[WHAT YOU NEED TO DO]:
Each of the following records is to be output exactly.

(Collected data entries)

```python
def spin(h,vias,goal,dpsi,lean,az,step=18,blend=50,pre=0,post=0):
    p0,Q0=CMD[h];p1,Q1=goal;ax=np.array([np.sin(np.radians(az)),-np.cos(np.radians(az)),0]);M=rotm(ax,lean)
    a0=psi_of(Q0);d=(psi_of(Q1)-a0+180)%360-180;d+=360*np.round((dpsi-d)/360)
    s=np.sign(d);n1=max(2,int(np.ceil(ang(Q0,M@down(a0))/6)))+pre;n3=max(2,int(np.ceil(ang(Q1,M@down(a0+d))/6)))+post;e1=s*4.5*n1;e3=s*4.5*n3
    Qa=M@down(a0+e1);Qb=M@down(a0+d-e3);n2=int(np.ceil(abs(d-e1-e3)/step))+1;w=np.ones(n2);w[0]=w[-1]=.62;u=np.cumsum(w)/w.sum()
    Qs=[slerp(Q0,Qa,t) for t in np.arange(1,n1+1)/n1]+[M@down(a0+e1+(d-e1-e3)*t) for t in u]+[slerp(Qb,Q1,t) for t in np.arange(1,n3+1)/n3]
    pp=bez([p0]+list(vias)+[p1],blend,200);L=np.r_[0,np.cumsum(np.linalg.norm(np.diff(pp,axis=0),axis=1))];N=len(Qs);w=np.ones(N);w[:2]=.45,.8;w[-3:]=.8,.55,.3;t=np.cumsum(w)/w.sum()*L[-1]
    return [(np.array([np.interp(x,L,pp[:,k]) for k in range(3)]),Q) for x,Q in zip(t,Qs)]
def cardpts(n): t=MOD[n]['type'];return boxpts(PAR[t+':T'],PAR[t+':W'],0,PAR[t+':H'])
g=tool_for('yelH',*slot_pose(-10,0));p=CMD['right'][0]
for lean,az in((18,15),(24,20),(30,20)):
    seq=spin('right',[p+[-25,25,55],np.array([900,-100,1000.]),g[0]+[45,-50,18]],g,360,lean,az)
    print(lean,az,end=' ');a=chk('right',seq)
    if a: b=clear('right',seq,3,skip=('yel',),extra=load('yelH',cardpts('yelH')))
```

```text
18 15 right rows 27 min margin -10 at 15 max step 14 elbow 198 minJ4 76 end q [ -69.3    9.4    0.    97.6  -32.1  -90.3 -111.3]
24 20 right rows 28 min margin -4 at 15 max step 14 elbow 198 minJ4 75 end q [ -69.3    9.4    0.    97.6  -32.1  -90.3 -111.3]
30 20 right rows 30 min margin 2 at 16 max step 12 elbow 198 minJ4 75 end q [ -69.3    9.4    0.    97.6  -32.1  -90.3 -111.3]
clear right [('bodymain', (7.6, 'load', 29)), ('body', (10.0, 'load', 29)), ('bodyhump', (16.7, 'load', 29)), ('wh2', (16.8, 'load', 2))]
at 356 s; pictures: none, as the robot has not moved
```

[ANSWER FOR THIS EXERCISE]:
```python
def spin(h,vias,goal,dpsi,lean,az,step=18,blend=50,pre=0,post=0):
    p0,Q0=CMD[h];p1,Q1=goal;ax=np.array([np.sin(np.radians(az)),-np.cos(np.radians(az)),0]);M=rotm(ax,lean)
    a0=psi_of(Q0);d=(psi_of(Q1)-a0+180)%360-180;d+=360*np.round((dpsi-d)/360)
    s=np.sign(d);n1=max(2,int(np.ceil(ang(Q0,M@down(a0))/6)))+pre;n3=max(2,int(np.ceil(ang(Q1,M@down(a0+d))/6)))+post;e1=s*4.5*n1;e3=s*4.5*n3
    Qa=M@down(a0+e1);Qb=M@down(a0+d-e3);n2=int(np.ceil(abs(d-e1-e3)/step))+1;w=np.ones(n2);w[0]=w[-1]=.62;u=np.cumsum(w)/w.sum()
    Qs=[slerp(Q0,Qa,t) for t in np.arange(1,n1+1)/n1]+[M@down(a0+e1+(d-e1-e3)*t) for t in u]+[slerp(Qb,Q1,t) for t in np.arange(1,n3+1)/n3]
    pp=bez([p0]+list(vias)+[p1],blend,200);L=np.r_[0,np.cumsum(np.linalg.norm(np.diff(pp,axis=0),axis=1))];N=len(Qs);w=np.ones(N);w[:2]=.45,.8;w[-3:]=.8,.55,.3;t=np.cumsum(w)/w.sum()*L[-1]
    return [(np.array([np.interp(x,L,pp[:,k]) for k in range(3)]),Q) for x,Q in zip(t,Qs)]
def cardpts(n): t=MOD[n]['type'];return boxpts(PAR[t+':T'],PAR[t+':W'],0,PAR[t+':H'])
g=tool_for('yelH',*slot_pose(-10,0));p=CMD['right'][0]
for lean,az in((18,15),(24,20),(30,20)):
    seq=spin('right',[p+[-25,25,55],np.array([900,-100,1000.]),g[0]+[45,-50,18]],g,360,lean,az)
    print(lean,az,end=' ');a=chk('right',seq)
    if a: b=clear('right',seq,3,skip=('yel',),extra=load('yelH',cardpts('yelH')))
```

```text
18 15 right rows 27 min margin -10 at 15 max step 14 elbow 198 minJ4 76 end q [ -69.3    9.4    0.    97.6  -32.1  -90.3 -111.3]
24 20 right rows 28 min margin -4 at 15 max step 14 elbow 198 minJ4 75 end q [ -69.3    9.4    0.    97.6  -32.1  -90.3 -111.3]
30 20 right rows 30 min margin 2 at 16 max step 12 elbow 198 minJ4 75 end q [ -69.3    9.4    0.    97.6  -32.1  -90.3 -111.3]
clear right [('bodymain', (7.6, 'load', 29)), ('body', (10.0, 'load', 29)), ('bodyhump', (16.7, 'load', 29)), ('wh2', (16.8, 'load', 2))]
at 356 s; pictures: none, as the robot has not moved
```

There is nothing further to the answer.